Washington has established child support guidelines for how child support is to be calculated by the courts. The courts have the ability to deviate from the guidelines, but have an obligation to ensure that the deviated support still meets the needs of the children. The ability to deviate actually leaves a lot of room for cooperative parents to develop creative approaches to child support.
The state approach to child support uses the income of both parents to determine an amount that the family is presumed to be spending on the children. It then divides the responsibility for that amount between the parents. However, except in unusual situations, it assumes those monies need to be made available in the home the child spends the majority of the time. As an example, let’s say parent A is responsible for $500, and parent B is responsible for $700, and the children live primarily with parent B. In that case Parent A would normally pay $500 to parent B, and parent B would be assumed to be using that money plus another $700 out of their own pocket to meet the needs of the children in their home. Unfortunately this means that the standard formula does not make any provision for the ordinary child expenses of parent A – the parent having less time with the children.

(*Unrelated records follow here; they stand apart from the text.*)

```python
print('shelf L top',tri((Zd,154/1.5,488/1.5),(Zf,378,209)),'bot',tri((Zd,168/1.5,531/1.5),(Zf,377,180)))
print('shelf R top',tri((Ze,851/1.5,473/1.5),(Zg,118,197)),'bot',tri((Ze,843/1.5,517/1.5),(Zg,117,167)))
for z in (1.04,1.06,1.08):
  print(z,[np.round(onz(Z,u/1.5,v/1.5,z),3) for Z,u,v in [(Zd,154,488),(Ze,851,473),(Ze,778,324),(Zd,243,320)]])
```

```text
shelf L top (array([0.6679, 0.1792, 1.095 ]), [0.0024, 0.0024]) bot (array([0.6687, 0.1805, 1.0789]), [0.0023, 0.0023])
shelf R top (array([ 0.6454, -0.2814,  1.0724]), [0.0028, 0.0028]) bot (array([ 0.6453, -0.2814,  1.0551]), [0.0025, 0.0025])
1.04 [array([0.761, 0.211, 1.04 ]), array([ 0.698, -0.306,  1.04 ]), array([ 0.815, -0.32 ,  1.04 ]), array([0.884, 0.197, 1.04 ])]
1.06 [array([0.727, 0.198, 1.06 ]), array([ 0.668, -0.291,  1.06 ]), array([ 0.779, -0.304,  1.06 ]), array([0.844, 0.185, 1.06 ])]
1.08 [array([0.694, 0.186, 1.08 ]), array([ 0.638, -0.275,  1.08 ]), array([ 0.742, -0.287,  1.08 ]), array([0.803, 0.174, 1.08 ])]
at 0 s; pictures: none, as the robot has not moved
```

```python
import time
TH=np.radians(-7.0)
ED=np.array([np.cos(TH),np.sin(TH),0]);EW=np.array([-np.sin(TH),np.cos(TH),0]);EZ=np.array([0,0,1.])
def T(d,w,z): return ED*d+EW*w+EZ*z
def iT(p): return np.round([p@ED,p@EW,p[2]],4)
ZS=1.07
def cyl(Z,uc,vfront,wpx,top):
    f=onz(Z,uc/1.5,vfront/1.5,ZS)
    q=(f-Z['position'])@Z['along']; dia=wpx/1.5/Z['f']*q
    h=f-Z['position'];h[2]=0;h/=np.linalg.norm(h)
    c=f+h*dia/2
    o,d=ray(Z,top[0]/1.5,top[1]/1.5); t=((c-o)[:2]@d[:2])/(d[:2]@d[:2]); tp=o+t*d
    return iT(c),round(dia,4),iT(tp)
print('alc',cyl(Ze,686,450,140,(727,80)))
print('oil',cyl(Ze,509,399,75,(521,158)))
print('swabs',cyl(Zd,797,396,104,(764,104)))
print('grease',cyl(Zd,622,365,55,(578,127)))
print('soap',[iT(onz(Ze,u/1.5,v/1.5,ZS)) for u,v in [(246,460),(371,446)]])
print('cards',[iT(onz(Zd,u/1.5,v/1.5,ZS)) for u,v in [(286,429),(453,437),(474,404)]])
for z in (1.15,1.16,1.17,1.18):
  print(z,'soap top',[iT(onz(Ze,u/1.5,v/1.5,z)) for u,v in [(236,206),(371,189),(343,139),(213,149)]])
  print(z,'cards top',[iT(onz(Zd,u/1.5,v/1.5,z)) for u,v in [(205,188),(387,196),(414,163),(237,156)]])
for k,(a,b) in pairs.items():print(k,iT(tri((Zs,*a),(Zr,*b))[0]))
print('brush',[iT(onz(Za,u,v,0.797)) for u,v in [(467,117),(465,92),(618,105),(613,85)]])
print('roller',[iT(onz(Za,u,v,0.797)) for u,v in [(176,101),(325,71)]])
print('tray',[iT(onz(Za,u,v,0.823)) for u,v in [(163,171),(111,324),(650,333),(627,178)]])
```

To deal with the issue of recognizing the child related expenses of each parent, cooperative couples have taken a number of different approaches. Some parents have simply taken the state presumed amount and redistributed it between the parents relative to their respective amounts of time with the children. Other parents have looked at their actual expenses and come up with a different amount than the state calculation and distributed that between them according to both their time with the children and their spending patterns. For instance, if one parent does all the clothes buying for the children, that parent might need a bit more of the child support budget.
I have even seen some parents set up a joint account just for child expenses. They might each contribute to the account in set monthly amounts or set percentages, and then each draws on the account for child expenses they incur. This approach does work best for a couple who are in very close agreement about what the child expenses should be, and may mean a good deal of communication back and forth about what is being spent.
Another approach I have seen is scheduling a regular, perhaps annual, “true up” where they compare what each has spent on the children and work out a balancing payment to get them back to the agreed percentages of responsibility.
The approaches we can take to child support are only limited by our creativity, and our ability to demonstrate to the court that the arrangements serve the children’s best interests.